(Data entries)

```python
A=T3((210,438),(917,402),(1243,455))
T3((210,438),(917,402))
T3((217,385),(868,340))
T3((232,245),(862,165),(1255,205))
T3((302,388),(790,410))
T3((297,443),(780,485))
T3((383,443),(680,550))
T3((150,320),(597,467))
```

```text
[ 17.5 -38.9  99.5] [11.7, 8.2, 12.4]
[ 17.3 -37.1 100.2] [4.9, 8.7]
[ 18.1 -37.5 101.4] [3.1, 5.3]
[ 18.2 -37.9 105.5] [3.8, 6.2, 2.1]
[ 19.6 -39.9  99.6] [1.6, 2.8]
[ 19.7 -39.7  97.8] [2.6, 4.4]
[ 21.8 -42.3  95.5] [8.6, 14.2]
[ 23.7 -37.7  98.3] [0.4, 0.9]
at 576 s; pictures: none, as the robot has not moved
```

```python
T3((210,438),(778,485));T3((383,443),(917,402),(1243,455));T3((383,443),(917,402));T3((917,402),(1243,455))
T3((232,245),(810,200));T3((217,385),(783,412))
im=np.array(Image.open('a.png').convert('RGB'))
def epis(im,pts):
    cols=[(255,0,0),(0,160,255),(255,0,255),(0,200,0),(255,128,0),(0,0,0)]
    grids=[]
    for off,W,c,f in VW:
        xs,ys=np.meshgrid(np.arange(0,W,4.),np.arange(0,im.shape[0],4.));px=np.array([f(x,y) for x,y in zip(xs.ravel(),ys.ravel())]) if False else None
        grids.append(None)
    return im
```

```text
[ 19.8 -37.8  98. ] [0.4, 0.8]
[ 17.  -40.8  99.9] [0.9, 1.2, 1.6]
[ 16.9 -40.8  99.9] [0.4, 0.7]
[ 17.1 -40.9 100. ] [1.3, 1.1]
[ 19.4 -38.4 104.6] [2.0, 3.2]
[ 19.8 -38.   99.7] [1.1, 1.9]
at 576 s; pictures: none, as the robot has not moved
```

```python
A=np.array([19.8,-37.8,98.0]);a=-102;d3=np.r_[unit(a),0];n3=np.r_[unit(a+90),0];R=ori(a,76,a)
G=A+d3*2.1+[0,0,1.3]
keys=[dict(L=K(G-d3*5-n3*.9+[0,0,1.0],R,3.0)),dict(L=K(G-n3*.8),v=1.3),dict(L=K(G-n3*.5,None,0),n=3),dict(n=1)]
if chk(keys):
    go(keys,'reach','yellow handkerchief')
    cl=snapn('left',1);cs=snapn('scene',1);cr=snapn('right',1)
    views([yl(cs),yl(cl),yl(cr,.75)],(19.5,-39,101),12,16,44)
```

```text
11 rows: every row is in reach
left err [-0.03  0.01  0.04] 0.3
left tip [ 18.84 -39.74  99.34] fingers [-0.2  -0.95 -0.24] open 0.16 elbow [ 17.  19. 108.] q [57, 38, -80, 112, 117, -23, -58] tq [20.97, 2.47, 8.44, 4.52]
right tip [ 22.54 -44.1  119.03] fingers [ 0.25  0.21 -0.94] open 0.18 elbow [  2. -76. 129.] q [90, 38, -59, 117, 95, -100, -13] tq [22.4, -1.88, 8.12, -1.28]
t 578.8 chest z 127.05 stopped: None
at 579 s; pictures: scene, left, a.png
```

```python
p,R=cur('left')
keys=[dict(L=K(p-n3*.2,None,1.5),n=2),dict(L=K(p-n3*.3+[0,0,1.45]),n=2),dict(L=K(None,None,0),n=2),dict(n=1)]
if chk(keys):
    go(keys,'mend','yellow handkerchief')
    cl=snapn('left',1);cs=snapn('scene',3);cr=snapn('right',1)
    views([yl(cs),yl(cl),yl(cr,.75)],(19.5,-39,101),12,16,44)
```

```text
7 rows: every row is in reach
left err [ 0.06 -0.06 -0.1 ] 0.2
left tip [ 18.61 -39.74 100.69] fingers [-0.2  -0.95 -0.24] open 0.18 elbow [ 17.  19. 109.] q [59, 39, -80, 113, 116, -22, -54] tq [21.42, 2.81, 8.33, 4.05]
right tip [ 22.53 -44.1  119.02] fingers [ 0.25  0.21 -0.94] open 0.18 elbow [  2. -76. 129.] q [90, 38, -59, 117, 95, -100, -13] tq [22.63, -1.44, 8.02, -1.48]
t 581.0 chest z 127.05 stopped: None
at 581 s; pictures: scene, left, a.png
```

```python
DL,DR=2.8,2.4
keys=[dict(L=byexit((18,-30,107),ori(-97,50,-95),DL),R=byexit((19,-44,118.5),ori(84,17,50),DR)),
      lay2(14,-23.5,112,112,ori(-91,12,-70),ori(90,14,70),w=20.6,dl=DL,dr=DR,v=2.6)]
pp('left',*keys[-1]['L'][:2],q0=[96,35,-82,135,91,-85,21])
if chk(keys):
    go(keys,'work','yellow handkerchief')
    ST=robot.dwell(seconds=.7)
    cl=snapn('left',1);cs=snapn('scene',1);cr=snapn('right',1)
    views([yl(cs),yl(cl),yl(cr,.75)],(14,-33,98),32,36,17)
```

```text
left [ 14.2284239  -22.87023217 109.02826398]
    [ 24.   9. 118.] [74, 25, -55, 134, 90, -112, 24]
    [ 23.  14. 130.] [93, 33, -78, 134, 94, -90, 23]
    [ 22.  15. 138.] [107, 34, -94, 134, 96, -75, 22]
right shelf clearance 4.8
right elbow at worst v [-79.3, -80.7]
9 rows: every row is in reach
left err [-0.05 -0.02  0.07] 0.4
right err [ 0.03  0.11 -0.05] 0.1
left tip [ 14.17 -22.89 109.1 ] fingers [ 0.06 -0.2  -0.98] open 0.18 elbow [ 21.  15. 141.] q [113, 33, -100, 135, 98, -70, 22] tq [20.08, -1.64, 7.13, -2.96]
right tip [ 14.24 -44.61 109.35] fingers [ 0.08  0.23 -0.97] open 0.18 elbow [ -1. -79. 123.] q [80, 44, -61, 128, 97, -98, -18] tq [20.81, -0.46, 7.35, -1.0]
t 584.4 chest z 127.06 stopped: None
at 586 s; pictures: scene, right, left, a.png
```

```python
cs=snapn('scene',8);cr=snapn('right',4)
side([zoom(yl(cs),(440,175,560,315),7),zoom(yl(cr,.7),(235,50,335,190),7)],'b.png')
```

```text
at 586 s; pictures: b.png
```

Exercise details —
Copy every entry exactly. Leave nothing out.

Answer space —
```python
A=T3((210,438),(917,402),(1243,455))
T3((210,438),(917,402))
T3((217,385),(868,340))
T3((232,245),(862,165),(1255,205))
T3((302,388),(790,410))
T3((297,443),(780,485))
T3((383,443),(680,550))
T3((150,320),(597,467))
```

```text
[ 17.5 -38.9  99.5] [11.7, 8.2, 12.4]
[ 17.3 -37.1 100.2] [4.9, 8.7]
[ 18.1 -37.5 101.4] [3.1, 5.3]
[ 18.2 -37.9 105.5] [3.8, 6.2, 2.1]
[ 19.6 -39.9  99.6] [1.6, 2.8]
[ 19.7 -39.7  97.8] [2.6, 4.4]
[ 21.8 -42.3  95.5] [8.6, 14.2]
[ 23.7 -37.7  98.3] [0.4, 0.9]
at 576 s; pictures: none, as the robot has not moved
```

```python
T3((210,438),(778,485));T3((383,443),(917,402),(1243,455));T3((383,443),(917,402));T3((917,402),(1243,455))
T3((232,245),(810,200));T3((217,385),(783,412))
im=np.array(Image.open('a.png').convert('RGB'))
def epis(im,pts):
    cols=[(255,0,0),(0,160,255),(255,0,255),(0,200,0),(255,128,0),(0,0,0)]
    grids=[]
    for off,W,c,f in VW:
        xs,ys=np.meshgrid(np.arange(0,W,4.),np.arange(0,im.shape[0],4.));px=np.array([f(x,y) for x,y in zip(xs.ravel(),ys.ravel())]) if False else None
        grids.append(None)
    return im
```

```text
[ 19.8 -37.8  98. ] [0.4, 0.8]
[ 17.  -40.8  99.9] [0.9, 1.2, 1.6]
[ 16.9 -40.8  99.9] [0.4, 0.7]
[ 17.1 -40.9 100. ] [1.3, 1.1]
[ 19.4 -38.4 104.6] [2.0, 3.2]
[ 19.8 -38.   99.7] [1.1, 1.9]
at 576 s; pictures: none, as the robot has not moved
```

```python
A=np.array([19.8,-37.8,98.0]);a=-102;d3=np.r_[unit(a),0];n3=np.r_[unit(a+90),0];R=ori(a,76,a)
G=A+d3*2.1+[0,0,1.3]
keys=[dict(L=K(G-d3*5-n3*.9+[0,0,1.0],R,3.0)),dict(L=K(G-n3*.8),v=1.3),dict(L=K(G-n3*.5,None,0),n=3),dict(n=1)]
if chk(keys):
    go(keys,'reach','yellow handkerchief')
    cl=snapn('left',1);cs=snapn('scene',1);cr=snapn('right',1)
    views([yl(cs),yl(cl),yl(cr,.75)],(19.5,-39,101),12,16,44)
```

```text
11 rows: every row is in reach
left err [-0.03  0.01  0.04] 0.3
left tip [ 18.84 -39.74  99.34] fingers [-0.2  -0.95 -0.24] open 0.16 elbow [ 17.  19. 108.] q [57, 38, -80, 112, 117, -23, -58] tq [20.97, 2.47, 8.44, 4.52]
right tip [ 22.54 -44.1  119.03] fingers [ 0.25  0.21 -0.94] open 0.18 elbow [  2. -76. 129.] q [90, 38, -59, 117, 95, -100, -13] tq [22.4, -1.88, 8.12, -1.28]
t 578.8 chest z 127.05 stopped: None
at 579 s; pictures: scene, left, a.png
```

```python
p,R=cur('left')
keys=[dict(L=K(p-n3*.2,None,1.5),n=2),dict(L=K(p-n3*.3+[0,0,1.45]),n=2),dict(L=K(None,None,0),n=2),dict(n=1)]
if chk(keys):
    go(keys,'mend','yellow handkerchief')
    cl=snapn('left',1);cs=snapn('scene',3);cr=snapn('right',1)
    views([yl(cs),yl(cl),yl(cr,.75)],(19.5,-39,101),12,16,44)
```

```text
7 rows: every row is in reach
left err [ 0.06 -0.06 -0.1 ] 0.2
left tip [ 18.61 -39.74 100.69] fingers [-0.2  -0.95 -0.24] open 0.18 elbow [ 17.  19. 109.] q [59, 39, -80, 113, 116, -22, -54] tq [21.42, 2.81, 8.33, 4.05]
right tip [ 22.53 -44.1  119.02] fingers [ 0.25  0.21 -0.94] open 0.18 elbow [  2. -76. 129.] q [90, 38, -59, 117, 95, -100, -13] tq [22.63, -1.44, 8.02, -1.48]
t 581.0 chest z 127.05 stopped: None
at 581 s; pictures: scene, left, a.png
```

```python
DL,DR=2.8,2.4
keys=[dict(L=byexit((18,-30,107),ori(-97,50,-95),DL),R=byexit((19,-44,118.5),ori(84,17,50),DR)),
      lay2(14,-23.5,112,112,ori(-91,12,-70),ori(90,14,70),w=20.6,dl=DL,dr=DR,v=2.6)]
pp('left',*keys[-1]['L'][:2],q0=[96,35,-82,135,91,-85,21])
if chk(keys):
    go(keys,'work','yellow handkerchief')
    ST=robot.dwell(seconds=.7)
    cl=snapn('left',1);cs=snapn('scene',1);cr=snapn('right',1)
    views([yl(cs),yl(cl),yl(cr,.75)],(14,-33,98),32,36,17)
```

```text
left [ 14.2284239  -22.87023217 109.02826398]
    [ 24.   9. 118.] [74, 25, -55, 134, 90, -112, 24]
    [ 23.  14. 130.] [93, 33, -78, 134, 94, -90, 23]
    [ 22.  15. 138.] [107, 34, -94, 134, 96, -75, 22]
right shelf clearance 4.8
right elbow at worst v [-79.3, -80.7]
9 rows: every row is in reach
left err [-0.05 -0.02  0.07] 0.4
right err [ 0.03  0.11 -0.05] 0.1
left tip [ 14.17 -22.89 109.1 ] fingers [ 0.06 -0.2  -0.98] open 0.18 elbow [ 21.  15. 141.] q [113, 33, -100, 135, 98, -70, 22] tq [20.08, -1.64, 7.13, -2.96]
right tip [ 14.24 -44.61 109.35] fingers [ 0.08  0.23 -0.97] open 0.18 elbow [ -1. -79. 123.] q [80, 44, -61, 128, 97, -98, -18] tq [20.81, -0.46, 7.35, -1.0]
t 584.4 chest z 127.06 stopped: None
at 586 s; pictures: scene, right, left, a.png
```

```python
cs=snapn('scene',8);cr=snapn('right',4)
side([zoom(yl(cs),(440,175,560,315),7),zoom(yl(cr,.7),(235,50,335,190),7)],'b.png')
```

```text
at 586 s; pictures: b.png
```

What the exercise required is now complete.